Residents in the South Dakota state of the US had their eyes glued to the sky as it turned bright green before severe storms hit Sioux Falls city. Photos and videos of the rare phenomenon went viral after being shared online and left viewers puzzled. The Sioux Falls region witnessed more than three inches of rain and heavy winds brought by a thunderstorm on Tuesday.
The color of Sioux Falls’s sky rn is unreal. pic.twitter.com/IuS6bB1PSk
— Carl Jones (@Wx_Jones) July 5, 2022
The severe weather conditions were the result of a derecho that barrelled through South Dakota and other parts of the region.

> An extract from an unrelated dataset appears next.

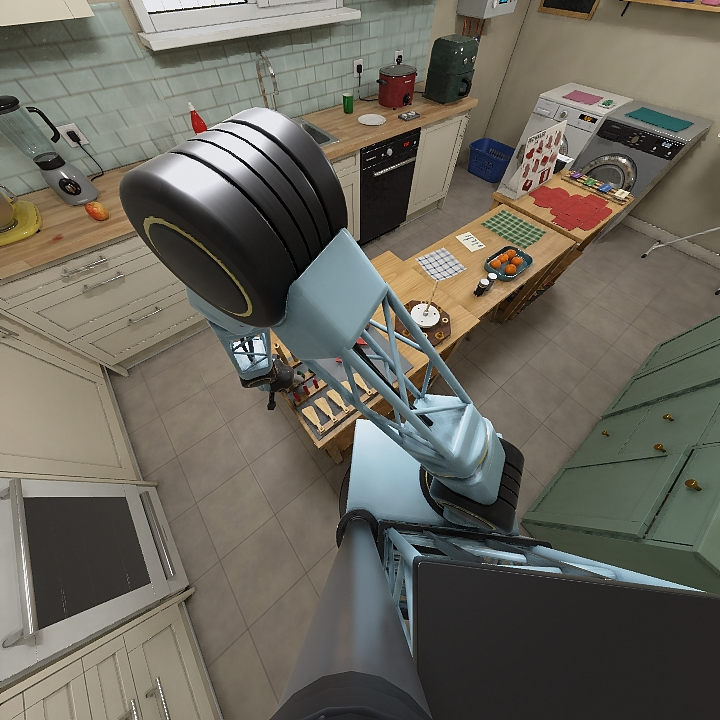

According to the National Weather Service (NWS), a derecho is a powerful band of moving showers or thunderstorms that are widespread and long-lived.
— Aafaque (@aafaque33) July 5, 2022
The derecho caused stormy winds that soon reached the speed of up to 99 miles per hour in the state. But before the storm arrived, the sky over South Dakota turned a shade of emerald green, baffling the residents with the rare and spooky phenomenon, reported Newsweek.
Sioux Falls, strong winds, hail and stupid people out trying to get home before it hit. Me, I am one of those stupid people but made it home. pic.twitter.com/pGM38Gg77T
— Mhor Rioghain (@morrighansaoirs) July 5, 2022
Pictures shared online showed mystifying scenes where the sky had turned green while stormy clouds hovered over the region before the storm. Sharing photos of the strange occurrence, NWS meteorologist Cory Martin explained it using some inforgraphics on Twitter.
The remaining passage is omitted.